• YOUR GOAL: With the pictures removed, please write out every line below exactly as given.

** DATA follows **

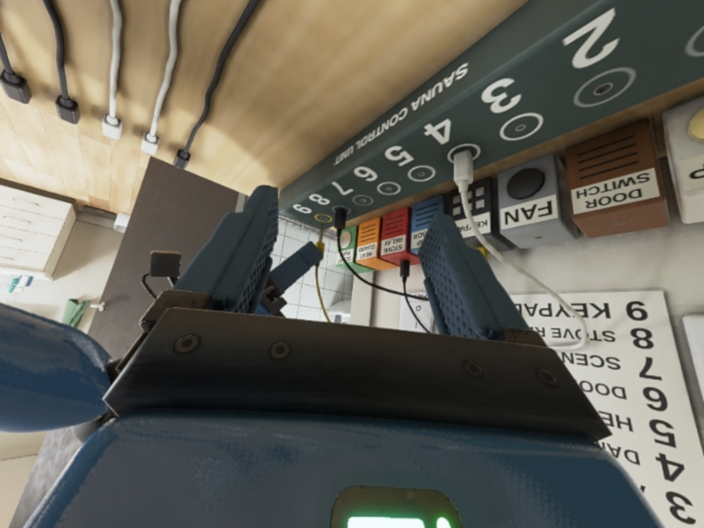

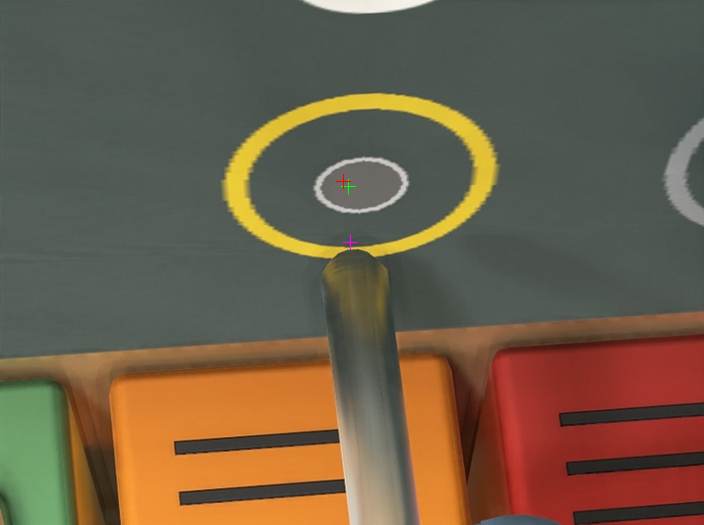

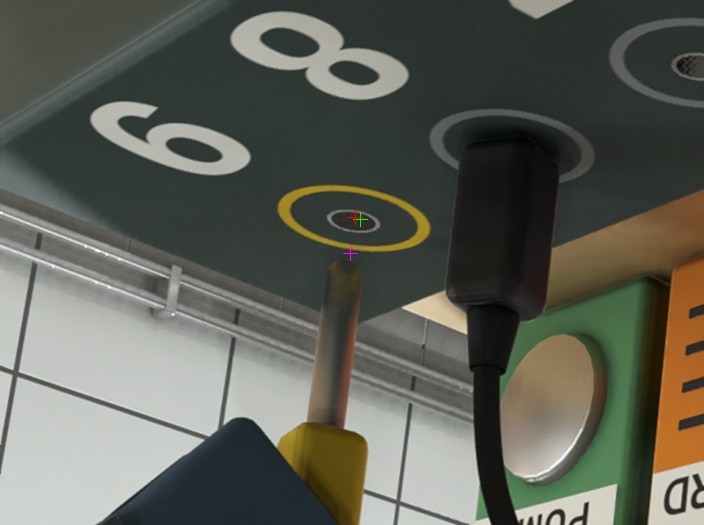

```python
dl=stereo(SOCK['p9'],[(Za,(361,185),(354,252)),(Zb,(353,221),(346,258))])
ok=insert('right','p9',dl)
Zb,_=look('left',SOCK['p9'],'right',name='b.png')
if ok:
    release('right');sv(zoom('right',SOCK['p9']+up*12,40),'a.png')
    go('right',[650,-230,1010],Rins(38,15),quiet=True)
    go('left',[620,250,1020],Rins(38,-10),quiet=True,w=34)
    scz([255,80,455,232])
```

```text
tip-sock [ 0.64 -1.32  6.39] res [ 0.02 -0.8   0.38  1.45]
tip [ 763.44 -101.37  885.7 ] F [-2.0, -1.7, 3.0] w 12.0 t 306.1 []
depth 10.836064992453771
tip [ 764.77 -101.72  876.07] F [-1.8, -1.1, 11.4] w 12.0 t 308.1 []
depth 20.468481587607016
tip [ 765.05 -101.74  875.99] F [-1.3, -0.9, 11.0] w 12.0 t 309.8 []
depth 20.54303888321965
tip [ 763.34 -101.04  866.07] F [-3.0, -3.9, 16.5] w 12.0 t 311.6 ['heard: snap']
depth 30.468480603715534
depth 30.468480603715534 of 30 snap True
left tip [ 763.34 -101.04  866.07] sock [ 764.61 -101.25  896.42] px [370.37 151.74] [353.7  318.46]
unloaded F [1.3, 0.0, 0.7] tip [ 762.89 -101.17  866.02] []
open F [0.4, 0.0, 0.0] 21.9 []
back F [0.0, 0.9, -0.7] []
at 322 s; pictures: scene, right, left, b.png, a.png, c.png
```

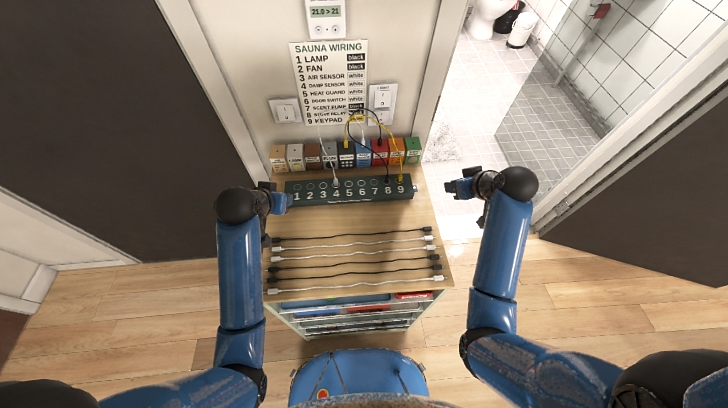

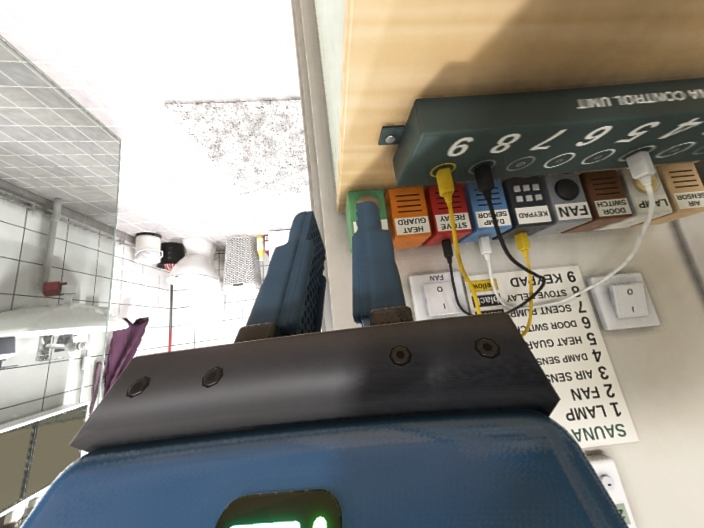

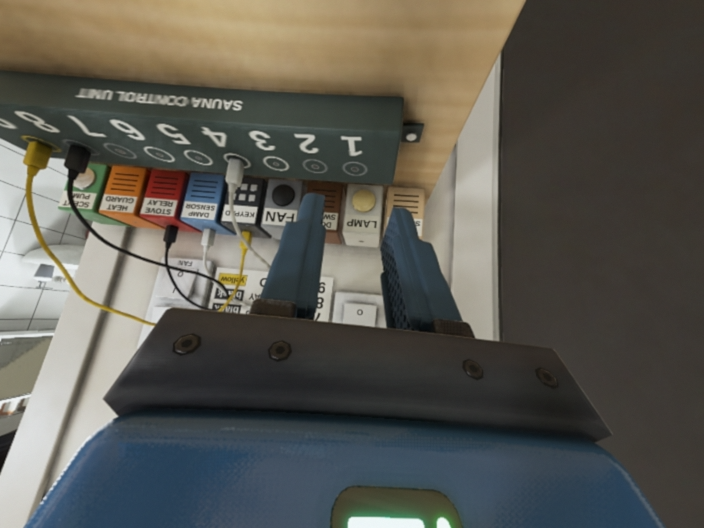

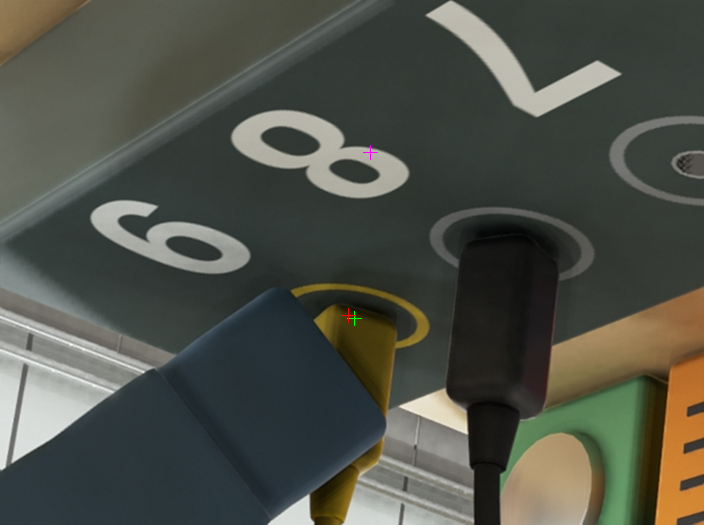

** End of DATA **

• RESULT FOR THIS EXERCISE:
```python
dl=stereo(SOCK['p9'],[(Za,(361,185),(354,252)),(Zb,(353,221),(346,258))])
ok=insert('right','p9',dl)
Zb,_=look('left',SOCK['p9'],'right',name='b.png')
if ok:
    release('right');sv(zoom('right',SOCK['p9']+up*12,40),'a.png')
    go('right',[650,-230,1010],Rins(38,15),quiet=True)
    go('left',[620,250,1020],Rins(38,-10),quiet=True,w=34)
    scz([255,80,455,232])
```

```text
tip-sock [ 0.64 -1.32  6.39] res [ 0.02 -0.8   0.38  1.45]
tip [ 763.44 -101.37  885.7 ] F [-2.0, -1.7, 3.0] w 12.0 t 306.1 []
depth 10.836064992453771
tip [ 764.77 -101.72  876.07] F [-1.8, -1.1, 11.4] w 12.0 t 308.1 []
depth 20.468481587607016
tip [ 765.05 -101.74  875.99] F [-1.3, -0.9, 11.0] w 12.0 t 309.8 []
depth 20.54303888321965
tip [ 763.34 -101.04  866.07] F [-3.0, -3.9, 16.5] w 12.0 t 311.6 ['heard: snap']
depth 30.468480603715534
depth 30.468480603715534 of 30 snap True
left tip [ 763.34 -101.04  866.07] sock [ 764.61 -101.25  896.42] px [370.37 151.74] [353.7  318.46]
unloaded F [1.3, 0.0, 0.7] tip [ 762.89 -101.17  866.02] []
open F [0.4, 0.0, 0.0] 21.9 []
back F [0.0, 0.9, -0.7] []
at 322 s; pictures: scene, right, left, b.png, a.png, c.png
```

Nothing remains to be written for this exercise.